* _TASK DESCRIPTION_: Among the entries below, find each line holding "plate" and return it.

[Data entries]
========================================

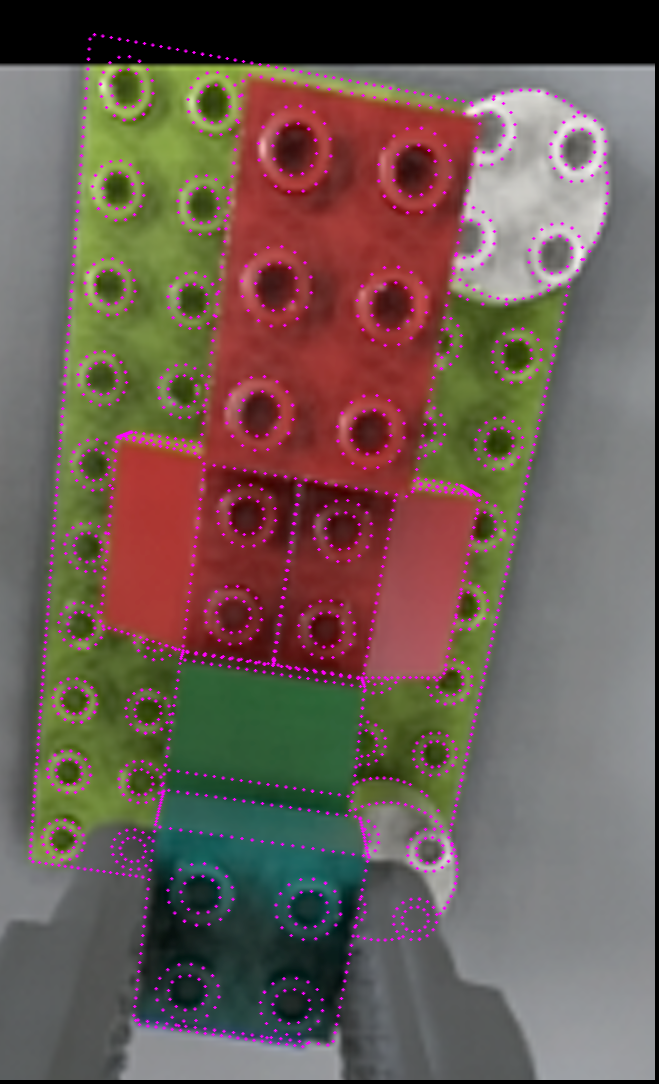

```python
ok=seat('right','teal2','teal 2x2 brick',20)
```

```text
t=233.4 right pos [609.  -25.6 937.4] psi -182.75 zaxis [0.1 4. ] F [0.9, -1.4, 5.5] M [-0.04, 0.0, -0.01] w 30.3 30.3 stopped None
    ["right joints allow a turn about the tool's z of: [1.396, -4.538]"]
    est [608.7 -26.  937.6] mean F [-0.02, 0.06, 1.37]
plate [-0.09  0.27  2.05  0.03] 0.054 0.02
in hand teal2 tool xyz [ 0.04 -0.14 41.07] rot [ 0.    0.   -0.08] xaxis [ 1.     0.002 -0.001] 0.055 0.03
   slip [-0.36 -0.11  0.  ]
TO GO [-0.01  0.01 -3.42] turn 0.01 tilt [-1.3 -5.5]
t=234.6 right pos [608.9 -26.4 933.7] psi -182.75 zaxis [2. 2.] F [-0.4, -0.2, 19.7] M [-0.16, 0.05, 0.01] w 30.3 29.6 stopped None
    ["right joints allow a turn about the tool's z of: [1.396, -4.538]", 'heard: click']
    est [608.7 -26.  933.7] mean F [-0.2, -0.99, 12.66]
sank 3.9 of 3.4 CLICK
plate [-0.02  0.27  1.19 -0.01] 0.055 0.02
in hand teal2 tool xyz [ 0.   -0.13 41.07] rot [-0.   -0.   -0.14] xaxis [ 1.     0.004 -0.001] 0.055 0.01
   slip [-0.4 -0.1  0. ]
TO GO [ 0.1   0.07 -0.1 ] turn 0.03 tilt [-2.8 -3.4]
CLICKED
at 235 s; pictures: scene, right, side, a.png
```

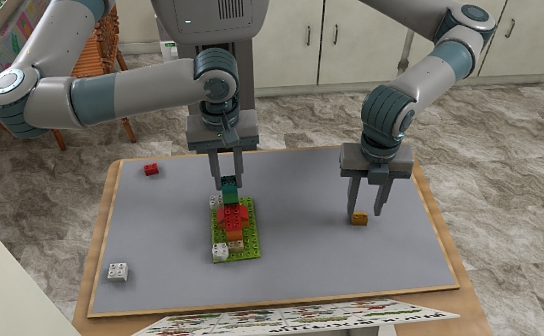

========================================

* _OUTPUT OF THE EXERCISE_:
plate [-0.09  0.27  2.05  0.03] 0.054 0.02
plate [-0.02  0.27  1.19 -0.01] 0.055 0.02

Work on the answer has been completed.